Only Lana Del Rey, who gave a surprise performance at the end of the event, ended up looking small — alone and weird singing about nostalgia and heartbreak first thing in the morning. She introduced herself by saying she was not allowed to swear, which meant she was not allowed to promote her upcoming album Norman Fucking Rockwell; she was not allowed to refer to the song she performed (“Venice Bitch”) by name; and she was not allowed to sing the lyric “fresh out of fucks forever.” Instead, she said “fresh out of cares,” which is maybe the same thing but definitely not.

Lana Del Rey, if you couldn’t tell.
Apple live stream

“We’re really honored to be performing for Apple,” she said, after hugging Tim Cook. “It’s really important to the way we make music, that we record, whether at home or in the studio.” It should not escape any of us that Lana Del Rey’s primary artistic interest for the bulk of her career has been embodying and thereby dissecting American iconography. Or that she does have an iPhone!

Steve Jobs used to trace his interest in functional, clean design back to the modernist tract houses in California’s 1950s working-class subdivisions — the simple, open, well-lit concrete and exposed-beamwork homes he grew up in, envisioned by Joseph Eichler. “Eichler did a great thing,” he told his biographer, Walter Isaacson. “His houses were smart and cheap and good. They brought clean design and simple taste to lower-income people. I love it when you can bring really great design and simple capability to something that doesn’t cost much. It was the original vision for Apple.”

In 2016, for the New York Times Magazine, Kyle Chayka wrote about “the oppressive gospel of minimalism” and the Silicon Valley elite’s interest in techno-asceticism, a kind of “Zen monkhood” in which people pare down their lives to the bare essentials — meaning, their sleek devices and nothing else. “Do I own the right things?” he asked. “Have I jettisoned enough of the wrong ones?” Thrown to Apple, those questions have an easy answer.
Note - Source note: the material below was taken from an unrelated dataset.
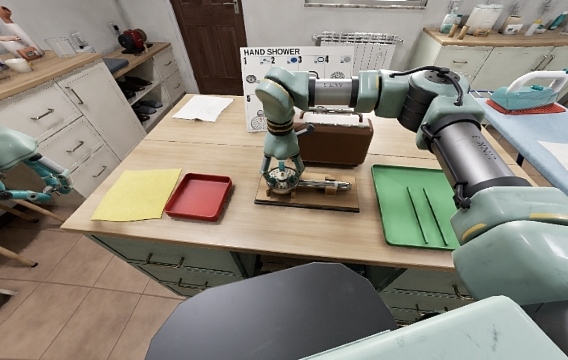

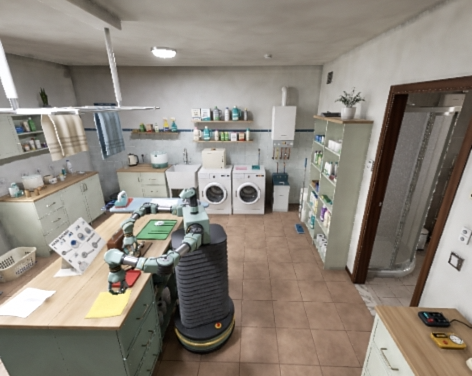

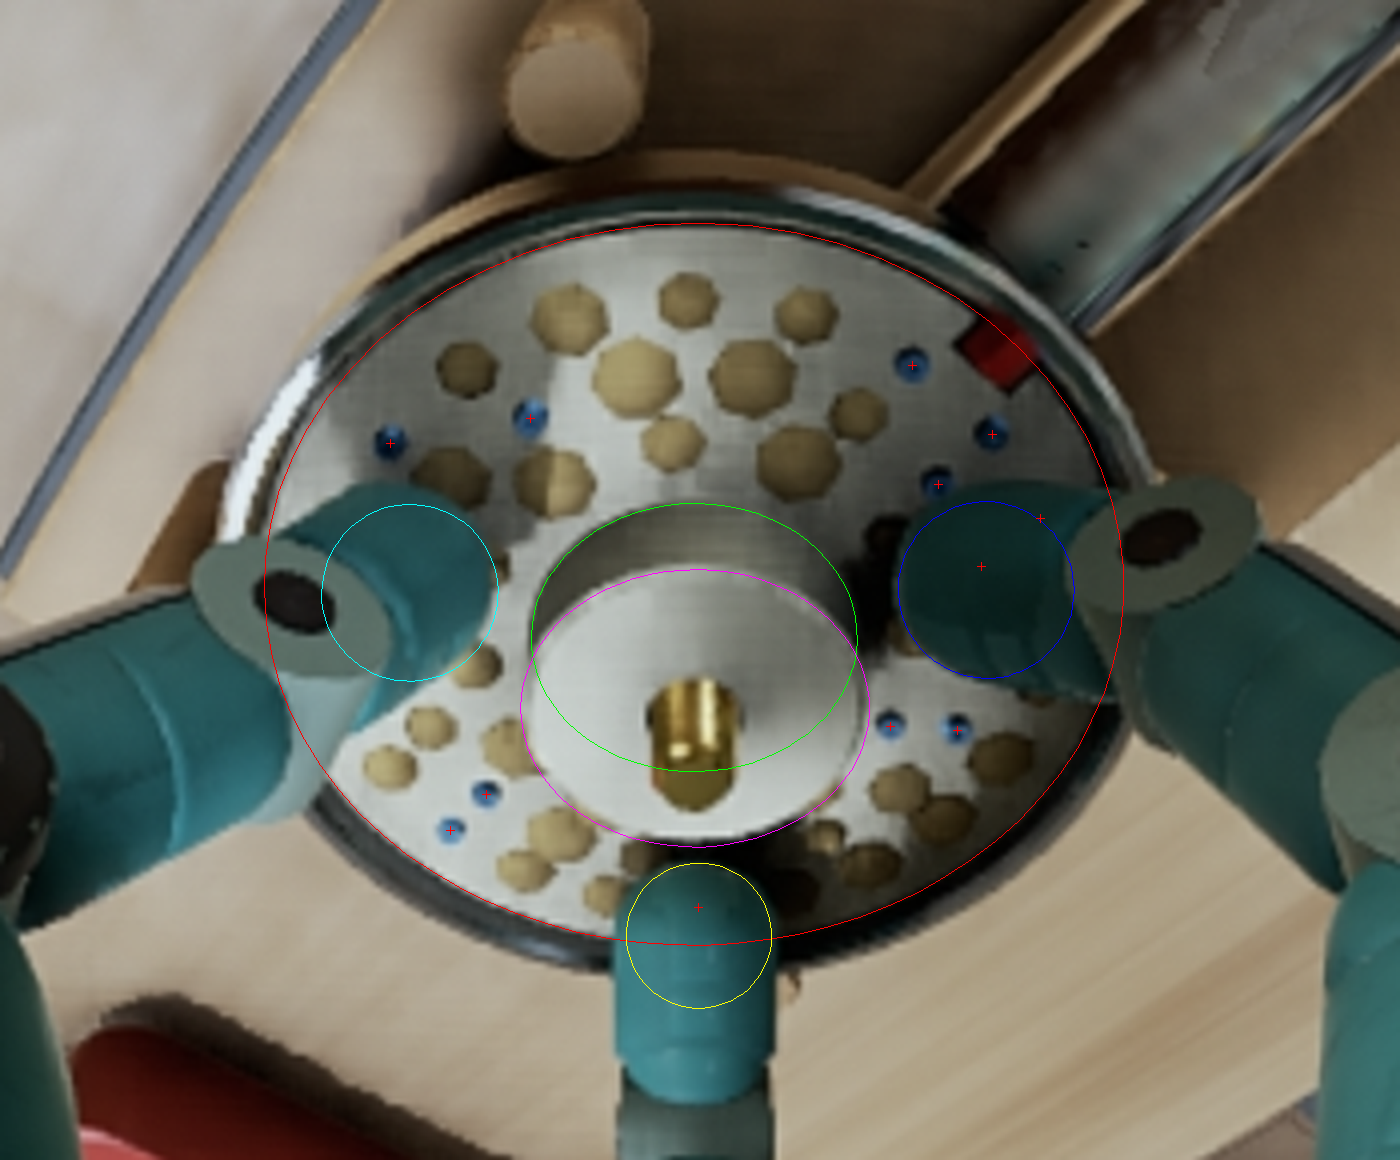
Jobs’s dream of a functional, affordable mass-market design has come true in that the iPhone, though it now costs more than $1,000, is not a luxury: It is all but necessary for effective participation in society. A MacBook is similarly not a luxury; it is standard-issue at colleges and workplaces, and owning one makes it much easier to use your iPhone. The new $799 iPad Pro is not a luxury either, VP of hardware engineering John Ternus argued on Tuesday — it’s as powerful as any laptop, and its 102 other-Apple-device-attracting magnets make it part of a “perfect system.”

But that’s not minimalism — not really, not at all. Apple, the company argues each time it appears in public, is sort of like your church, your school, your city, and your heart. It is simple, and functional, I guess, in that it puts everything about the human experience into the hands of one corporation. Very, very clean.